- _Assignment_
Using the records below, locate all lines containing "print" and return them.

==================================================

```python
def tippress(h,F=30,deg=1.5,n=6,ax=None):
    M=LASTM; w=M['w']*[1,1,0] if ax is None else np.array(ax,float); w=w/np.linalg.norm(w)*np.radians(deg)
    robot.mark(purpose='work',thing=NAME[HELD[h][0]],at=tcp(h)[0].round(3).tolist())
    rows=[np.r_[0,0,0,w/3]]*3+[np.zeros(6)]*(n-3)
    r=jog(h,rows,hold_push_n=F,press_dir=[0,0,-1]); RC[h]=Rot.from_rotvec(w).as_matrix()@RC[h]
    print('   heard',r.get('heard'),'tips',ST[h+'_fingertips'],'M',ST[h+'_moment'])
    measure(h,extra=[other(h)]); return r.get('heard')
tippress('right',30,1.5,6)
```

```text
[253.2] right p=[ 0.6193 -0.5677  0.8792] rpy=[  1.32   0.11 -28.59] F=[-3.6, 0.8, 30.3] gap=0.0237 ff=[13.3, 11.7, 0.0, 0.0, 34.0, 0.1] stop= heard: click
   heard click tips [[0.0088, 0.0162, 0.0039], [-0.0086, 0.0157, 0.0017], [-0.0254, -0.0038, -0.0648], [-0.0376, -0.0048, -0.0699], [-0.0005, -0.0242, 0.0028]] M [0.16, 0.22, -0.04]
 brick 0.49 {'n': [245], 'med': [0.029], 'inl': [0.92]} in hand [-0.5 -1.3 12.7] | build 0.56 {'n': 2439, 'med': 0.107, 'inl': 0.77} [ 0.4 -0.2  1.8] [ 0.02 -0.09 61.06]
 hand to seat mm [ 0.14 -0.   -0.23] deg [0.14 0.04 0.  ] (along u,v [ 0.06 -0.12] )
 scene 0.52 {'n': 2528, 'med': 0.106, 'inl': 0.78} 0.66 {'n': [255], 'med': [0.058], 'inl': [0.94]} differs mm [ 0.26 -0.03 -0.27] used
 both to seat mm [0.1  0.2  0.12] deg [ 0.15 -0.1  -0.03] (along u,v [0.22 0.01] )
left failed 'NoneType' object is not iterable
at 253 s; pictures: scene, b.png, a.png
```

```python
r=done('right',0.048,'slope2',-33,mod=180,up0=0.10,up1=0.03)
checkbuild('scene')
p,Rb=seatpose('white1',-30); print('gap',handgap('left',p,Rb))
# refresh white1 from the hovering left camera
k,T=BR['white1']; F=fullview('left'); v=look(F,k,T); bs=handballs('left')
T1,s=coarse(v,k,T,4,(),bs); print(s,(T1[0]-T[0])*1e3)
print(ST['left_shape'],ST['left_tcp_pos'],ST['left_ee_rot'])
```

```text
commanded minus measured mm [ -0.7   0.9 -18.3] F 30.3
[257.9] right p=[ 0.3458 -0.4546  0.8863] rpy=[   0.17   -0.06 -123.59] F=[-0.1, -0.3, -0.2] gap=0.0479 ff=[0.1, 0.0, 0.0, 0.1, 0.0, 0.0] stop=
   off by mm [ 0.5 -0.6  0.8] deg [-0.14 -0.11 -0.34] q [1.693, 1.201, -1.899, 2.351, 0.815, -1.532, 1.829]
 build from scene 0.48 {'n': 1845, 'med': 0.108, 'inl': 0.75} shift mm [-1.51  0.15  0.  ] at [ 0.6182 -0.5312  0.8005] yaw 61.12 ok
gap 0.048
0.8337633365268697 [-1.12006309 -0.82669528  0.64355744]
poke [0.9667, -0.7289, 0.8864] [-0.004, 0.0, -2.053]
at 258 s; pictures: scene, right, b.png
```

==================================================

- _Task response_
    print('   heard',r.get('heard'),'tips',ST[h+'_fingertips'],'M',ST[h+'_moment'])
p,Rb=seatpose('white1',-30); print('gap',handgap('left',p,Rb))
T1,s=coarse(v,k,T,4,(),bs); print(s,(T1[0]-T[0])*1e3)
print(ST['left_shape'],ST['left_tcp_pos'],ST['left_ee_rot'])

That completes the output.